I really should not have trusted those twins. They had given me directions to cut through a neighborhood to get to the store to save time.

And what do you know? They had given me inaccurate directions and had basically ditched me in the middle of nowhere.

Stupid Stolls, I groaned internally kicking a stone to the side. I know tomorrow we would all be laughing about it, but right now, I was not even close to happy.

So yeah, where were we? Oh, yeah. I was walking down the street when I caught a really, really great smell. Sure, I could catch a bite to eat at McDonalds but this smell- it made my mouth water.

Pie, I recognized instantly.

Did I mention before that I have an addiction to pie? Like, I could be on My Strange Addictions for pie if I kept this up.

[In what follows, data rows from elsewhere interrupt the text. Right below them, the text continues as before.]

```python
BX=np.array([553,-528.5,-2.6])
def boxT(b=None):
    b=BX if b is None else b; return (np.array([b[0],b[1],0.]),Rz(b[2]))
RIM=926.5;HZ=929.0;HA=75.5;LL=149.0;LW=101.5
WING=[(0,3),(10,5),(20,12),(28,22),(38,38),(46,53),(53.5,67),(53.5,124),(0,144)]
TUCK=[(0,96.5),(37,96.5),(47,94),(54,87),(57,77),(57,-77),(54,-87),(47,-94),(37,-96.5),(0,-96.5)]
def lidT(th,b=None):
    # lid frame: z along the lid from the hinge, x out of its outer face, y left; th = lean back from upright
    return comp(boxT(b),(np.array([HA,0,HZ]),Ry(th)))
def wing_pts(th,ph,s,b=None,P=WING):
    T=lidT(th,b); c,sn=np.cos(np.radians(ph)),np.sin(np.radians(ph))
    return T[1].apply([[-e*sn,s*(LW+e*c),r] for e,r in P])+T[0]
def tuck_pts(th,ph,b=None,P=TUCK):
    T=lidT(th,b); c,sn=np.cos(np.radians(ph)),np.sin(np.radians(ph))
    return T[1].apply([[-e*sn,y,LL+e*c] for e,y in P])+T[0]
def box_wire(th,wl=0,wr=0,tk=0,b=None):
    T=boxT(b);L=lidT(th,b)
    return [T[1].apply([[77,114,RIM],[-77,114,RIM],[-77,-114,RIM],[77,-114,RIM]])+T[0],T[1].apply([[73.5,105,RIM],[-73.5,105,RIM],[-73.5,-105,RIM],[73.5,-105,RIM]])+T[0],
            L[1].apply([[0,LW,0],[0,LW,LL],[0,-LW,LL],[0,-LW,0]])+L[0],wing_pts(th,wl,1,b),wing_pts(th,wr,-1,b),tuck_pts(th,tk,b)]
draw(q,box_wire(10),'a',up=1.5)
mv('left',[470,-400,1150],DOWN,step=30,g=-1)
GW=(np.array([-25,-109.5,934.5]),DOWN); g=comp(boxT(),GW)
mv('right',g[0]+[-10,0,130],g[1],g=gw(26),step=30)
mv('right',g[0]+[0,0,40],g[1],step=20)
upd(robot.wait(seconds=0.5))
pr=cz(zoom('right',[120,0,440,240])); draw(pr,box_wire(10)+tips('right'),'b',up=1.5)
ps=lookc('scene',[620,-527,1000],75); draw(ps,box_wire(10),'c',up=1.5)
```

I ran a hand through my tangled, brunette curls as I attempted to pinpoint where the ravishing, mouth watering smell was coming from. About one house away from where I was walking an elderly lady was setting down a pie on her windowsill. She looked exactly how stereotype grandmas are supposed to look. Sugar and spice and everything nice. She had soft eyes and a big, sweet smile spread across her face.

My jaw dropped in shock. I couldn't believe what I was seeing. I mean, yeah, it wasn't that big of a deal, but I was Leo Valdez. Everything that had to do with pie made my mind explode. But, seriously? People really do that? It was like something out of a movie. I never really truly thought that people do this in real life. A mischievous grin exploded across my lips.

I had to have that pie.

I was positive that I had to have it.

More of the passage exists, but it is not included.